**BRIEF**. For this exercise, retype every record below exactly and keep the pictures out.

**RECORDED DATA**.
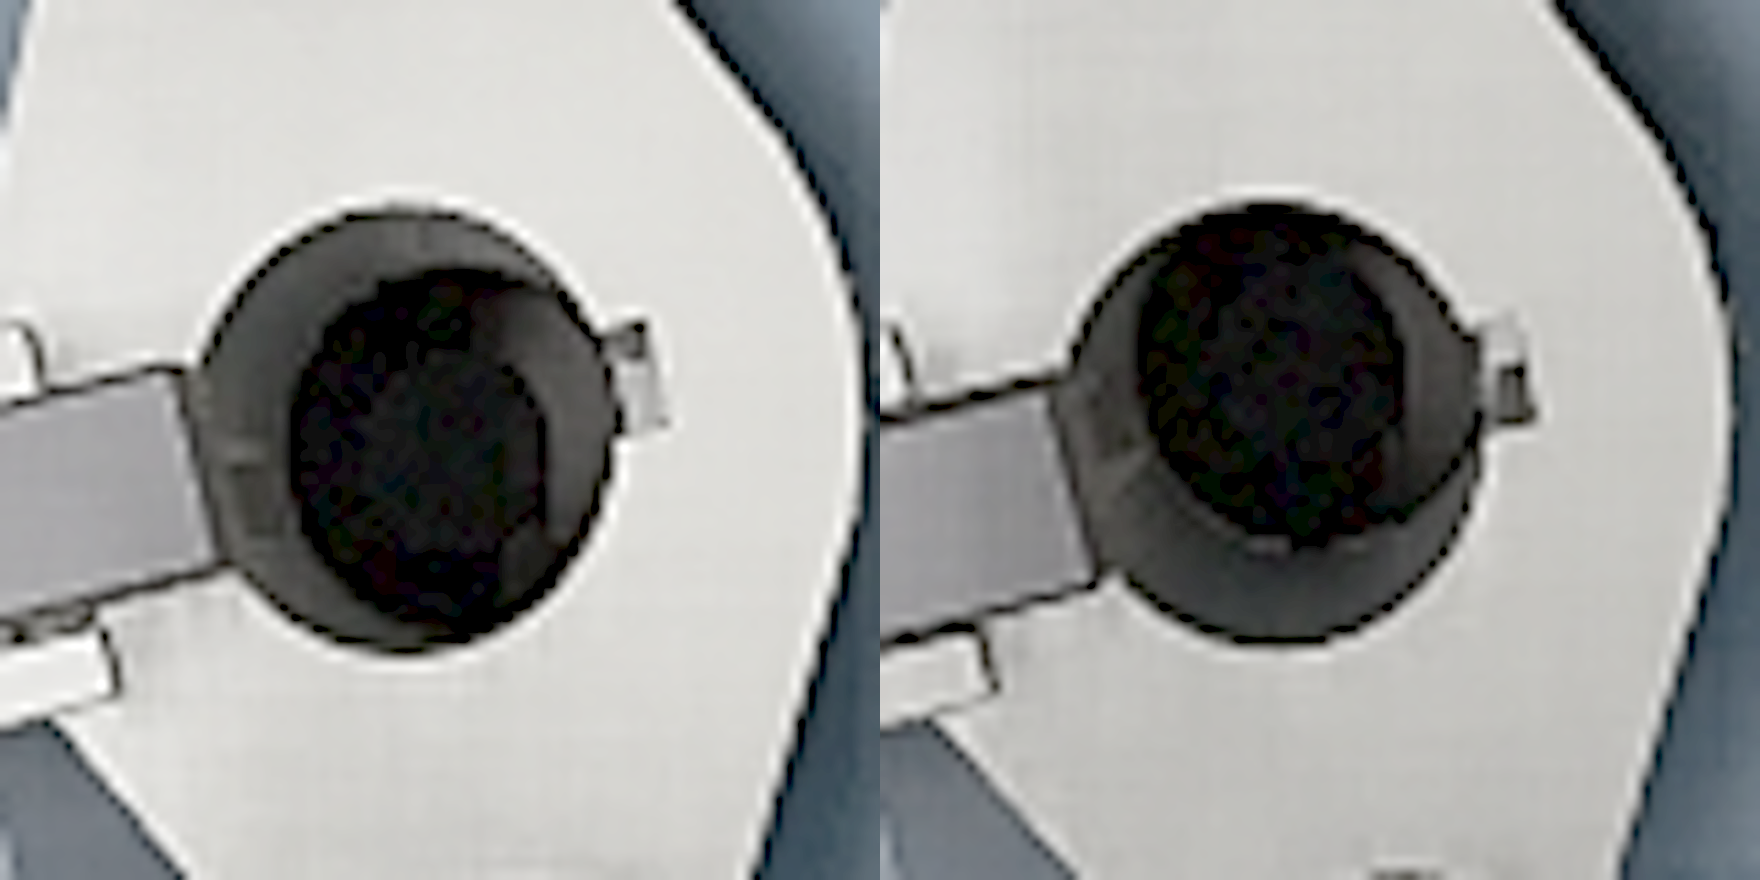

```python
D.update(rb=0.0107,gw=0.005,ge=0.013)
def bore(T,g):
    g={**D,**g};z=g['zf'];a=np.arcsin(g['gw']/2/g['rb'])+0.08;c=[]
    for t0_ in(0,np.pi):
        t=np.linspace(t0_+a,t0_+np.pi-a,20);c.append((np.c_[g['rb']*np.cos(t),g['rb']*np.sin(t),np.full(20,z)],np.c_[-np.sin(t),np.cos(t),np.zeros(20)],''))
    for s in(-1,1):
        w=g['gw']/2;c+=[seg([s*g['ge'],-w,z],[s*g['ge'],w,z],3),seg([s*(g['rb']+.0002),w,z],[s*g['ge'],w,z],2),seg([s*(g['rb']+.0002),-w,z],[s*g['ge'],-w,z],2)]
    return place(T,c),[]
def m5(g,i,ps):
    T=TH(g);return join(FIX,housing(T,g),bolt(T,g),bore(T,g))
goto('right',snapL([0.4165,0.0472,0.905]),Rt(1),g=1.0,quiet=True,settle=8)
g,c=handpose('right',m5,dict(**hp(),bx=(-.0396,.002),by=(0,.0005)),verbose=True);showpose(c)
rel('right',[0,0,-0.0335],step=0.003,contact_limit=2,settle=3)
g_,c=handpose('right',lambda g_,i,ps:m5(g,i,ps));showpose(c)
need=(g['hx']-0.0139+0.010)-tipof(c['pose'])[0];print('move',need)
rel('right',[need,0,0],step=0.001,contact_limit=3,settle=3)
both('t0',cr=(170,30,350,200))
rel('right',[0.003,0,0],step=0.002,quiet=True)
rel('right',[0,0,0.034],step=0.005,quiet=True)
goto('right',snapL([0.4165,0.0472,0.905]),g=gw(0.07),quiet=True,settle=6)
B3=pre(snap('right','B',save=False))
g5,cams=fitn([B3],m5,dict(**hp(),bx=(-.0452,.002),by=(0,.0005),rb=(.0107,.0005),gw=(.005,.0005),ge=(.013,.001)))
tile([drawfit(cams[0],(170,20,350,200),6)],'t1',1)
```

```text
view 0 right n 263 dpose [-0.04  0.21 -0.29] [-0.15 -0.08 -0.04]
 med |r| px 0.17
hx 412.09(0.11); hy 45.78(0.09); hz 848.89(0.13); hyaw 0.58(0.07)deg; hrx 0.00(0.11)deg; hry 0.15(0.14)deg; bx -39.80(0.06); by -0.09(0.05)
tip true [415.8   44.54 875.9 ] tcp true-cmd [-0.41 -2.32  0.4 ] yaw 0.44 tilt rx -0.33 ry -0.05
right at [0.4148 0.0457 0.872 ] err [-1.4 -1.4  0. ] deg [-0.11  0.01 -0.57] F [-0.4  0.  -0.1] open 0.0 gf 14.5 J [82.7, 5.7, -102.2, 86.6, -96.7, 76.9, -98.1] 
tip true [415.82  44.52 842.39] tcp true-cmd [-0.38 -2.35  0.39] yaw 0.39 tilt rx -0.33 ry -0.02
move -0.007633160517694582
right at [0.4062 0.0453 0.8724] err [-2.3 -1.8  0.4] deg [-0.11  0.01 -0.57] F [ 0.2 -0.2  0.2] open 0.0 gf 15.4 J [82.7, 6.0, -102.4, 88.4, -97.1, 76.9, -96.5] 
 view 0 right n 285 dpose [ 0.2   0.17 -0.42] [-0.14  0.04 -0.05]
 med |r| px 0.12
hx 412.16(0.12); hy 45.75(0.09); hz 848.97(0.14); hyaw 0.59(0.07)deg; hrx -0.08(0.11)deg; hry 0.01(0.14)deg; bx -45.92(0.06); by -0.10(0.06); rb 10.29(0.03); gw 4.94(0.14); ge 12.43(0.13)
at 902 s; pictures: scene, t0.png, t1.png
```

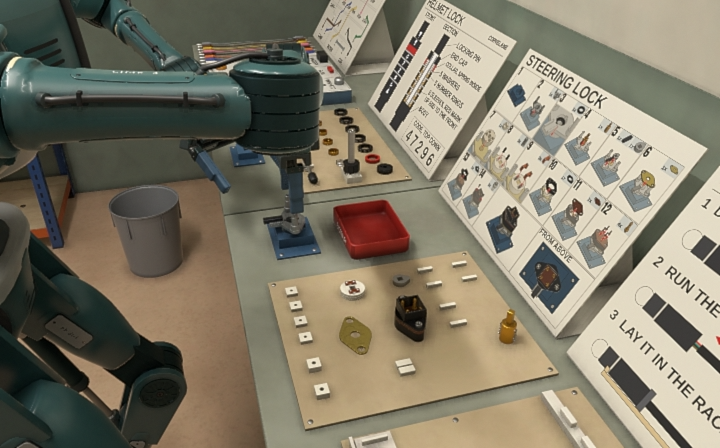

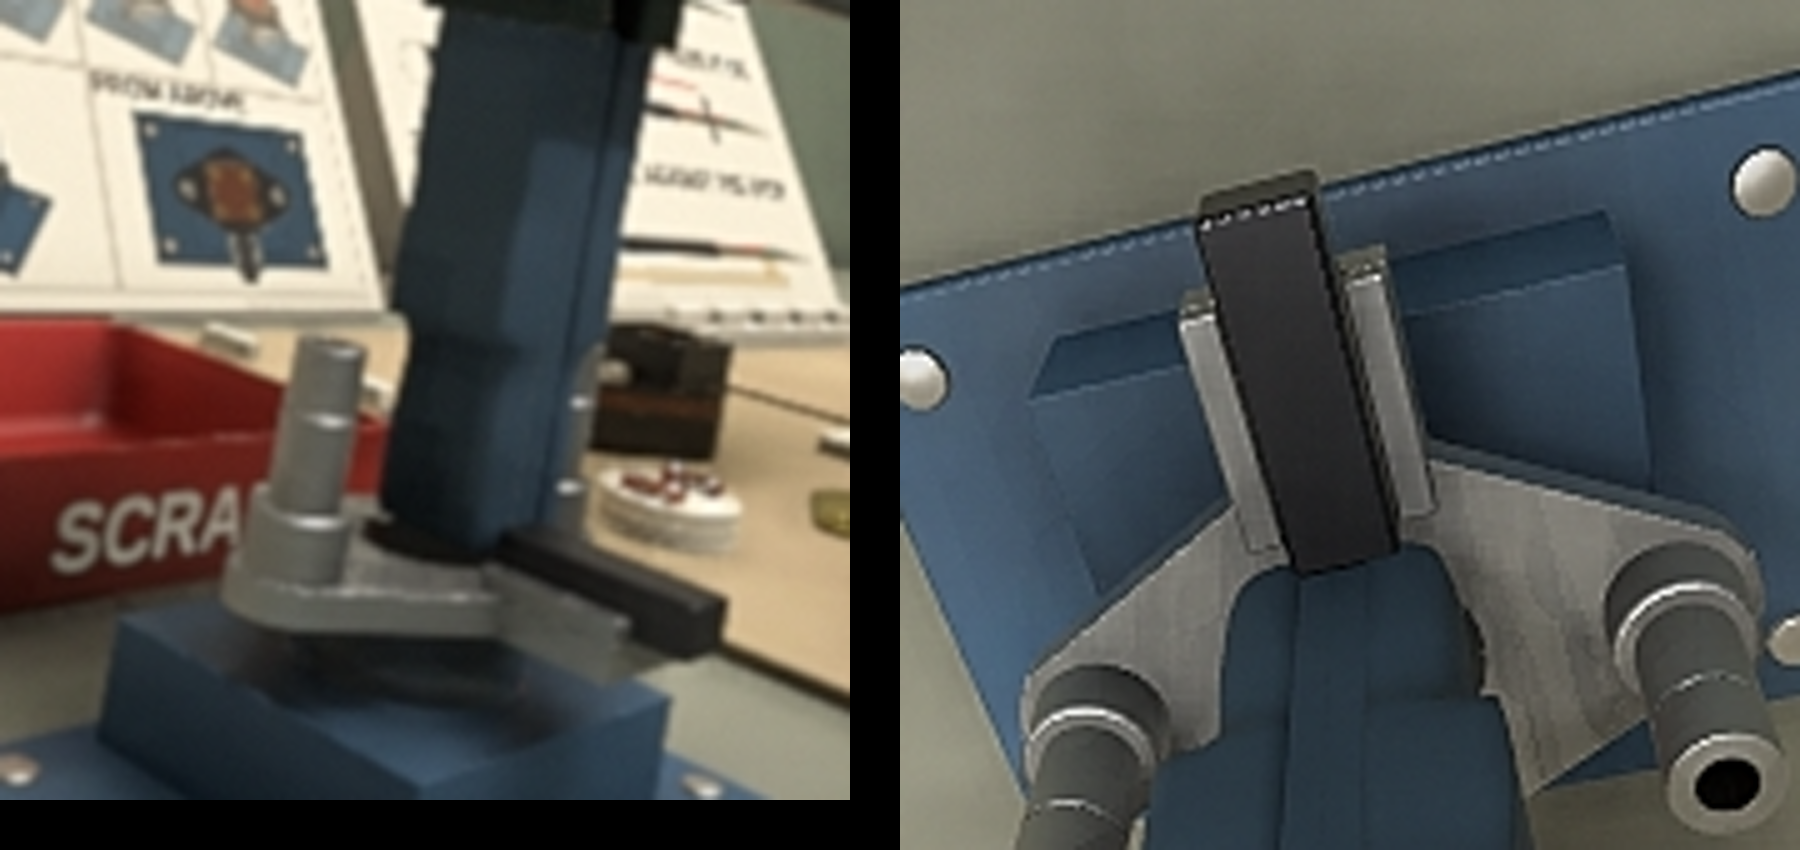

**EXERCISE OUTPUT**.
```python
D.update(rb=0.0107,gw=0.005,ge=0.013)
def bore(T,g):
    g={**D,**g};z=g['zf'];a=np.arcsin(g['gw']/2/g['rb'])+0.08;c=[]
    for t0_ in(0,np.pi):
        t=np.linspace(t0_+a,t0_+np.pi-a,20);c.append((np.c_[g['rb']*np.cos(t),g['rb']*np.sin(t),np.full(20,z)],np.c_[-np.sin(t),np.cos(t),np.zeros(20)],''))
    for s in(-1,1):
        w=g['gw']/2;c+=[seg([s*g['ge'],-w,z],[s*g['ge'],w,z],3),seg([s*(g['rb']+.0002),w,z],[s*g['ge'],w,z],2),seg([s*(g['rb']+.0002),-w,z],[s*g['ge'],-w,z],2)]
    return place(T,c),[]
def m5(g,i,ps):
    T=TH(g);return join(FIX,housing(T,g),bolt(T,g),bore(T,g))
goto('right',snapL([0.4165,0.0472,0.905]),Rt(1),g=1.0,quiet=True,settle=8)
g,c=handpose('right',m5,dict(**hp(),bx=(-.0396,.002),by=(0,.0005)),verbose=True);showpose(c)
rel('right',[0,0,-0.0335],step=0.003,contact_limit=2,settle=3)
g_,c=handpose('right',lambda g_,i,ps:m5(g,i,ps));showpose(c)
need=(g['hx']-0.0139+0.010)-tipof(c['pose'])[0];print('move',need)
rel('right',[need,0,0],step=0.001,contact_limit=3,settle=3)
both('t0',cr=(170,30,350,200))
rel('right',[0.003,0,0],step=0.002,quiet=True)
rel('right',[0,0,0.034],step=0.005,quiet=True)
goto('right',snapL([0.4165,0.0472,0.905]),g=gw(0.07),quiet=True,settle=6)
B3=pre(snap('right','B',save=False))
g5,cams=fitn([B3],m5,dict(**hp(),bx=(-.0452,.002),by=(0,.0005),rb=(.0107,.0005),gw=(.005,.0005),ge=(.013,.001)))
tile([drawfit(cams[0],(170,20,350,200),6)],'t1',1)
```

```text
view 0 right n 263 dpose [-0.04  0.21 -0.29] [-0.15 -0.08 -0.04]
 med |r| px 0.17
hx 412.09(0.11); hy 45.78(0.09); hz 848.89(0.13); hyaw 0.58(0.07)deg; hrx 0.00(0.11)deg; hry 0.15(0.14)deg; bx -39.80(0.06); by -0.09(0.05)
tip true [415.8   44.54 875.9 ] tcp true-cmd [-0.41 -2.32  0.4 ] yaw 0.44 tilt rx -0.33 ry -0.05
right at [0.4148 0.0457 0.872 ] err [-1.4 -1.4  0. ] deg [-0.11  0.01 -0.57] F [-0.4  0.  -0.1] open 0.0 gf 14.5 J [82.7, 5.7, -102.2, 86.6, -96.7, 76.9, -98.1] 
tip true [415.82  44.52 842.39] tcp true-cmd [-0.38 -2.35  0.39] yaw 0.39 tilt rx -0.33 ry -0.02
move -0.007633160517694582
right at [0.4062 0.0453 0.8724] err [-2.3 -1.8  0.4] deg [-0.11  0.01 -0.57] F [ 0.2 -0.2  0.2] open 0.0 gf 15.4 J [82.7, 6.0, -102.4, 88.4, -97.1, 76.9, -96.5] 
 view 0 right n 285 dpose [ 0.2   0.17 -0.42] [-0.14  0.04 -0.05]
 med |r| px 0.12
hx 412.16(0.12); hy 45.75(0.09); hz 848.97(0.14); hyaw 0.59(0.07)deg; hrx -0.08(0.11)deg; hry 0.01(0.14)deg; bx -45.92(0.06); by -0.10(0.06); rb 10.29(0.03); gw 4.94(0.14); ge 12.43(0.13)
at 902 s; pictures: scene, t0.png, t1.png
```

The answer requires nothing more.